Возникало опасение какой-то утраты. Он поспешно начал просматривать свое отношение к Марине. Все, что он знал о ней, совершенно не совпадало с его представлением о человеке религиозном, хотя он не мог бы сказать, что имеет вполне точное представление о таком человеке; во всяком случае это — человек, ограниченный мистикой, метафизикой.
«Слишком умна для того, чтобы веровать. Но ведь не может же быть какой-то секты без веры в бога или чорта!» — размышлял он.
То, что она говорила о разуме, определенно противоречило ее житейской практике. Ее слова о духе и вообще всё, что она, в разное время, говорила ему о своих взглядах на религию, церковь, — было непонятно, неинтересно и не удерживалось в его памяти. Помнил он только взрыв ее гнева против попов, но и это ничего не объясняло ему, он даже подумал: «Тут я, кажется, преувеличил что-то или чего-то не понял. Я никогда не спорил с нею на эту тему, не могу, не хочу спорить, но — почему я как будто боюсь поссориться с нею?»
Чувство тревоги — росло. И в конце концов вдруг догадался, что боится не ссоры, а чего-то глупого и пошлого, что может разрушить сложившееся у него отношение к этой женщине. Это было бы очень грустно, однако именно эта опасность внушает тревогу.
«Но ведь, в сущности, вопрос решается очень просто: не пойду», — подумал он.
Но это не было решением. На другой день после праздника троицы — в духов день — Самгин так же сидел у окна, выглядывая из-за цветов на улицу. За окном тяжко двигался крестный ход: обыватели города, во главе с духовенством всех церквей, шли за город, в поле — провожать икону богородицы в далекий монастырь, где она пребывала и откуда ее приносили ежегодно в субботу на пасхальной неделе «гостить», по очереди, во всех церквах города, а из церквей, торопливо и не очень «благолепно», носили по всем домам каждого прихода, собирая с «жильцов» десятки тысяч священной дани в пользу монастыря.
Самгин смотрел на плотную, празднично одетую, массу обывателей, — она заполняла украшенную молодыми березками улицу так же плотно, густо, как в Москве, идя под красными флагами, за гробом Баумана, не видным под лентами и цветами. Так же, как тогда, сокрушительно шаркали десятки тысяч подошв по булыжнику мостовой. Сухой шорох ног стачивал камни, вздымая над обнаженными головами серенькое облако пыли, а в пыли тускловато блестело золото сотен хоругвей. Ветер встряхивал хоругви, шевелил волосы на головах людей, ветер гнал белые облака, на людей падали тени, как бы стирая пыль и пот с красных лысин. В небе басовито и непрерывно гудела медь колоколов, заглушая пение многочисленного хора певчих. Яростно, ослепительно сверкая, толпу возглавлял высоко поднятый над нею золотой квадрат иконы с двумя черными пятнами в нем, одно — побольше, другое — поменьше.

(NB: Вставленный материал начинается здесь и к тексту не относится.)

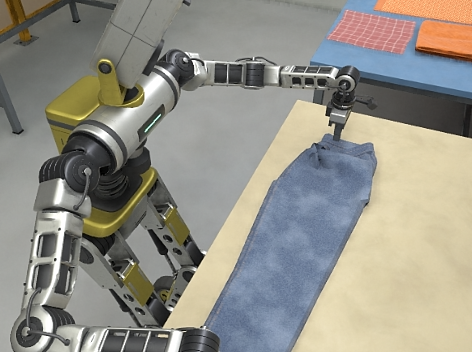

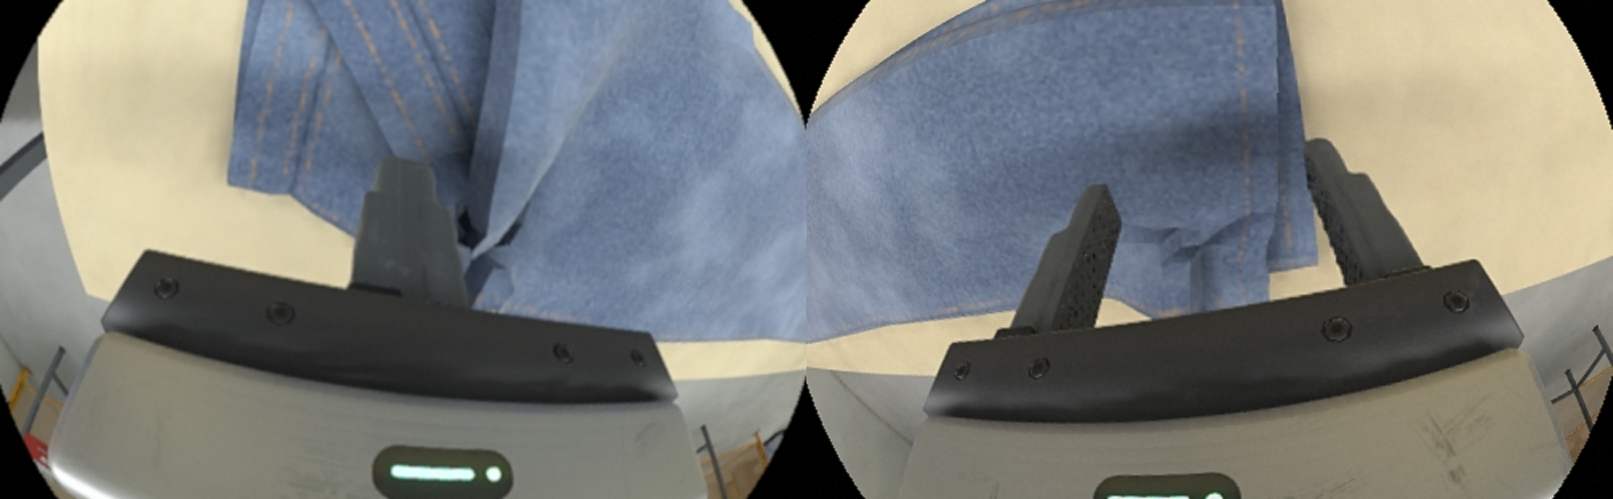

Запрокинутая назад, гордо покачиваясь, икона стояла на длинных жердях, жерди лежали на плечах людей, крепко прилепленных один к другому, — Самгин видел, что они несут тяжелую ношу свою легко.
За иконой медленно двигались тяжеловесные, золотые и безногие фигуры попов, впереди их — седобородый, большой архиерей, на голове его — золотой пузырь, богато украшенный острыми лучиками самоцветных камней, в руке — длинный посох, тоже золотой. Казалось, что чем дальше уходит архиерей и десятки неуклюжих фигур в ризах, — тем более плотным становится этот живой поток золота, как бы увлекая за собою всю силу солнца, весь блеск его лучей. Течение толпы было мощно и все в общем своеобразно красиво, — Самгин чувствовал это.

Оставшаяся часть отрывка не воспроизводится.